I will be going back to work soon and am thinking of going to a larger hospital in our system or a different but busier community hospital and I was toying with maybe trying out working as a unit secretary for ER or med/surg, etc. I am wondering if it will be interesting and how the stress compares to patient access work? I just want to be around medical staff, patients and work to be interesting which it usually is when patients are involved because it’s almost always different.

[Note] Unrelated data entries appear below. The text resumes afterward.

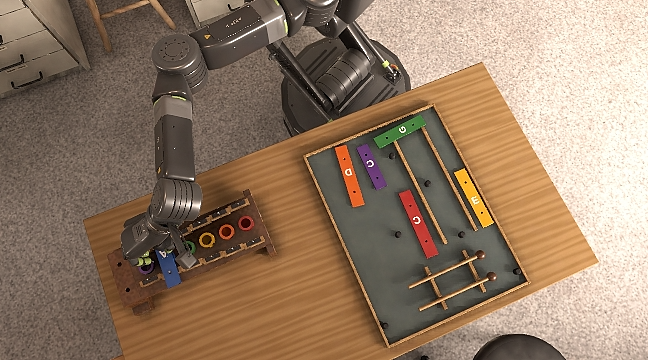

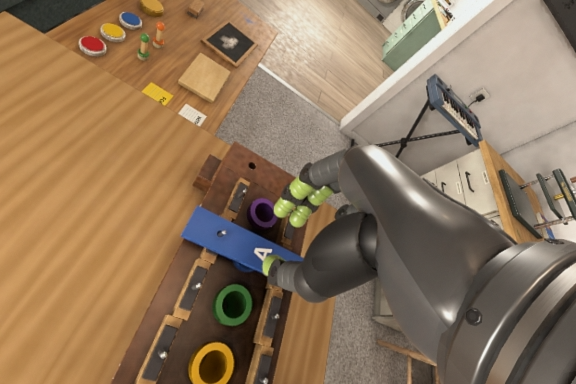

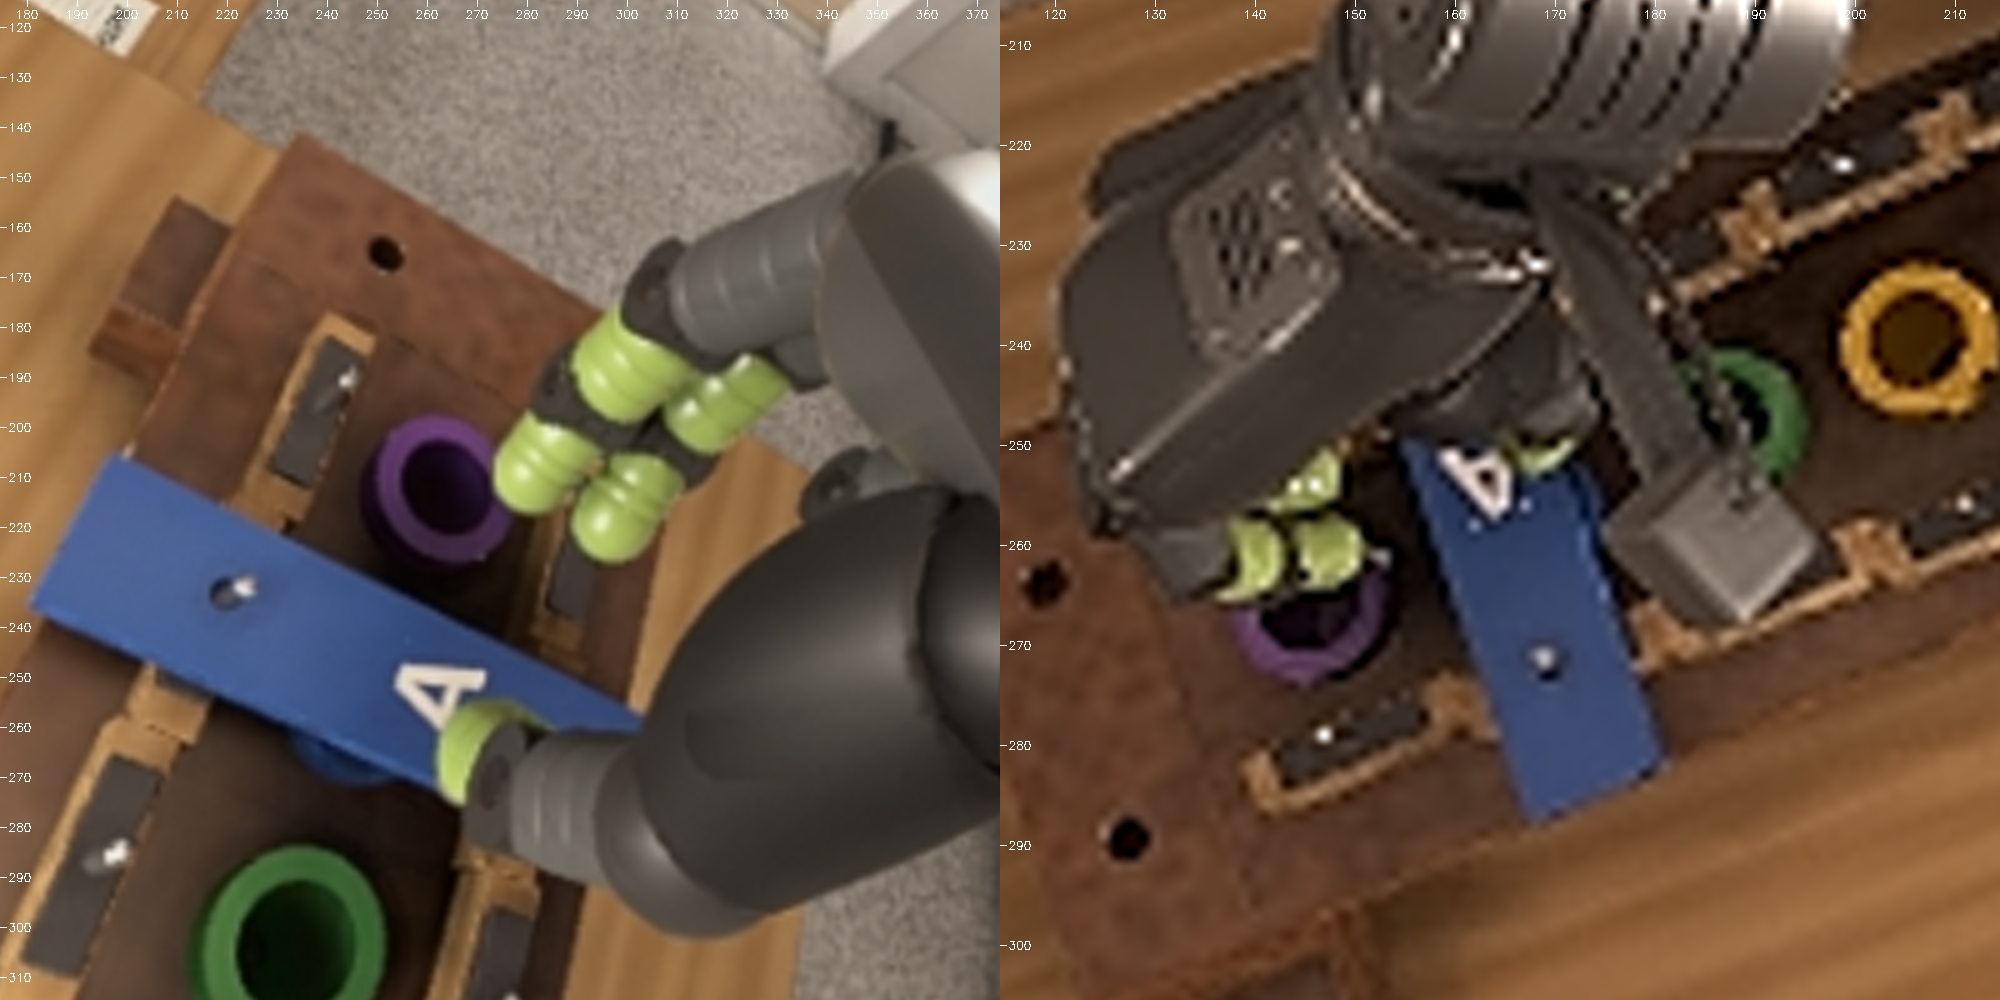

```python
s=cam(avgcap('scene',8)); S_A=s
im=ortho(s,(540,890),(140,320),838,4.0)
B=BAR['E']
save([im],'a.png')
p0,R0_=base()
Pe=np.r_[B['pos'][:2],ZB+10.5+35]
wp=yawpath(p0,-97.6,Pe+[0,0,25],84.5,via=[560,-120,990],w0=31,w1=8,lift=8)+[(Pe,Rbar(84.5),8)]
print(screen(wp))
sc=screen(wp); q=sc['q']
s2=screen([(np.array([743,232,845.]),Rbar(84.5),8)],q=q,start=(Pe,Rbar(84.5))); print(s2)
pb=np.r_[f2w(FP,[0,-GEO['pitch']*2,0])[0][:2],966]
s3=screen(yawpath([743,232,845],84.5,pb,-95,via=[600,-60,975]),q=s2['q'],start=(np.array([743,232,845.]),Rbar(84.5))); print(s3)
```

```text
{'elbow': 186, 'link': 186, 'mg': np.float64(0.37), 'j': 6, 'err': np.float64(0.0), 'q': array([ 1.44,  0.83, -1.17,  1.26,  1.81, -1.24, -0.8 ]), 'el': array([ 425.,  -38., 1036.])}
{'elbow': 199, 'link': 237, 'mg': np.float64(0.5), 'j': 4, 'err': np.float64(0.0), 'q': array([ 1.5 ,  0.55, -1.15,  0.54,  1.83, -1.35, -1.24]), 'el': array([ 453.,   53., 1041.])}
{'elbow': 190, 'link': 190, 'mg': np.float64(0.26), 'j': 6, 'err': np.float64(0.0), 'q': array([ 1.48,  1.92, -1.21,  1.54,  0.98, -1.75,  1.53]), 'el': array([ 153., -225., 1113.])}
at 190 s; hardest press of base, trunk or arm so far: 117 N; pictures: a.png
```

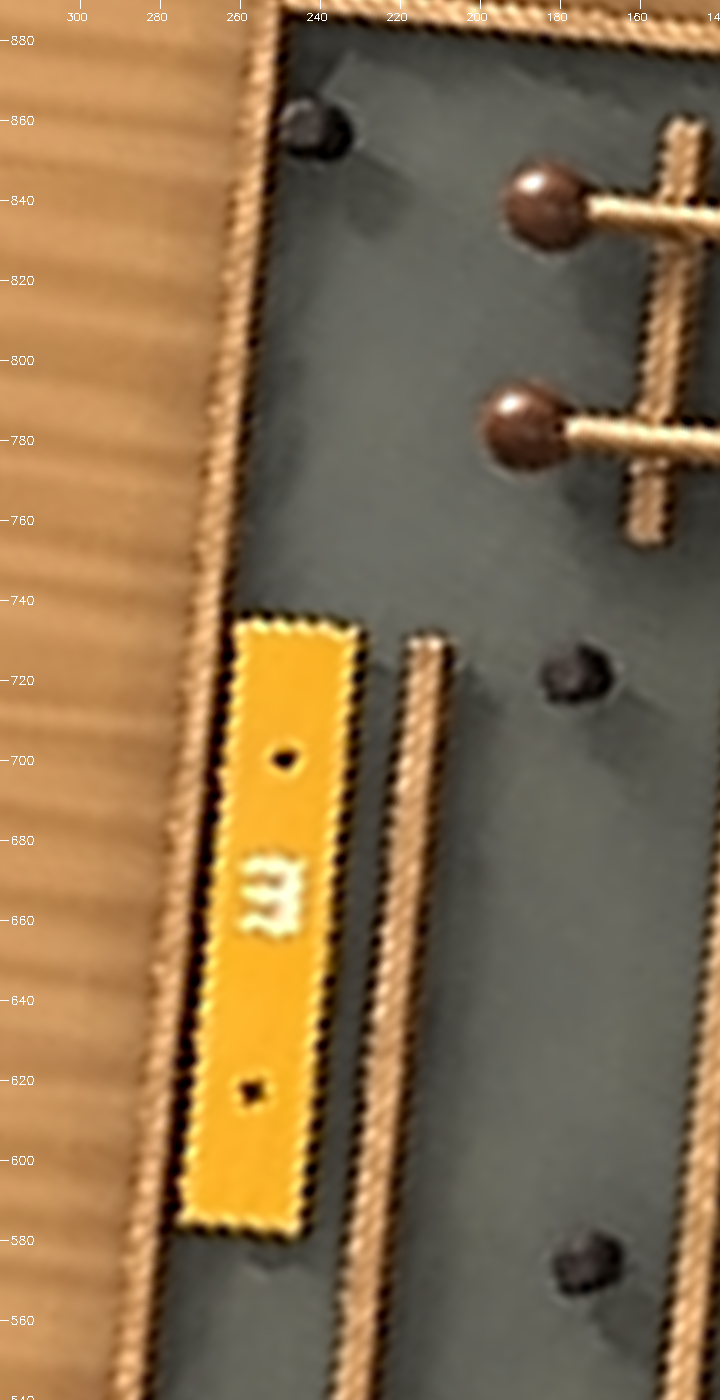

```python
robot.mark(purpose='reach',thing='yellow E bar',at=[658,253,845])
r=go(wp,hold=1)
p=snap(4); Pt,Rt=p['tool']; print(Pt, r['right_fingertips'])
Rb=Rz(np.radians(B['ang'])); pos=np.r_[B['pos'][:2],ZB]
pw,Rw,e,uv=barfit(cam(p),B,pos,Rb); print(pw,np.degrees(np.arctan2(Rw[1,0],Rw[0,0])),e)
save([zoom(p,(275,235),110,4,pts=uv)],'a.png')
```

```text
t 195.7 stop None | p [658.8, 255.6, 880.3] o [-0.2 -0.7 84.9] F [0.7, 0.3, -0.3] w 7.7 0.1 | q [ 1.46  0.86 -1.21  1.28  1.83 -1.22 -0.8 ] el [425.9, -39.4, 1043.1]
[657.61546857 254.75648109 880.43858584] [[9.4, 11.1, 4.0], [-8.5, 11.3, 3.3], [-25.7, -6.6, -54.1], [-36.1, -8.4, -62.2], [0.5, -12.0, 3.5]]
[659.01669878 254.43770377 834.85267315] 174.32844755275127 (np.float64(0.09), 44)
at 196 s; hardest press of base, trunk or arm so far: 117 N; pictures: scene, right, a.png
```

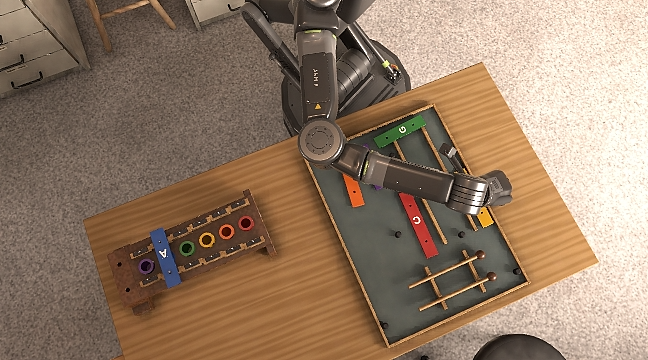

I have been out of work for almost 15 mos and am feeling a bit shy about going back into the work force but I know this too shall pass.
I hope it is alright that I blogroll you.
Comment by SeaSpray — July 25, 2007 @ 9:37 am
Nicely said. As specific as it is to floor and ER nurses, the thought transcends to everyone, assuming.
I liked the flow of this.
Have a great night, May!
Comment by Veronica — July 25, 2007 @ 9:29 pm
i have to clear this up…. You’re talking about the situation in the US right? hehe
Comment by Rygel — July 26, 2007 @ 8:53 am
Couldn’t have said it better myself. Thanks for the post.
Comment by Julia — July 26, 2007 @ 5:00 pm
Excellent post! I love what you said about us all “being in this together” and that teamwork is the answer. I used to have a boss who would absolutely lose her mind whenever someone would call in sick. I mean, she would rant and rave about it so loud and long that it was distracting and created a terrible mood among the staff–which only added more negativity to the woes of being shortstaffed due to the absent nurse. I never said it out loud to her but I always wanted to ask her to just chill—because sure, there’s problems that come up in this job—but we can all help each other and get the job done.
Comment by The Bohemian Road Nurse — July 26, 2007 @ 5:32 pm
Well said! You are a nurse I would like to work with.
Comment by Beth — July 27, 2007 @ 1:25 pm
We are all in this together and when things don’t go well it’s everyone’s fault. There is so much to do, pointing fingers at each other shouldn’t make the list.
That isn’t to say we shouldn’t look for solutions to issues, but great problem solvers waste no time on blame.
Onehealthpro
Comment by Judy — July 27, 2007 @ 4:18 pm
Thanks for the blogroll!
Comment by SeaSpray — July 28, 2007 @ 6:33 pm
may - excellent post, as usual!
i’m sorry to say it is no different in the operating room. people point fingers at each other all the time. nurses vs. surgeons, anesthesia vs. surgeons, staff vs. housekeeping, and the list goes on and on. but when when you get the right combination of people - people who believe in TEAMWORK - it is like a symphony!
Comment by unsinkablemb — July 31, 2007 @ 4:47 pm
You want teamwork? One of my first jobs was in LTC. An alzheimers unit with 48 residents. I worked the same unit with an LPN and the same 4-5 CNAs for about a year, and we worked very well together. For Christmas I bought everyone, including our unit secretary a hang around your neck Bic pen, no big deal, but it solidified our “team” and it was an inexpensive way to make my floor work even better as a team. Much to my suprise, about a month later, the administration, who apparently discouraged teamwork split us all up. How stupid are they???
Comment by Ellen — August 8, 2007 @ 3:37 pm
Wonderfully written. I think you read my mind.
Comment by Ali — August 17, 2007 @ 9:30 pm
I understand you, sometimes we come with a low level of medical services, but remember please - not all the doctors are good and the same with patients.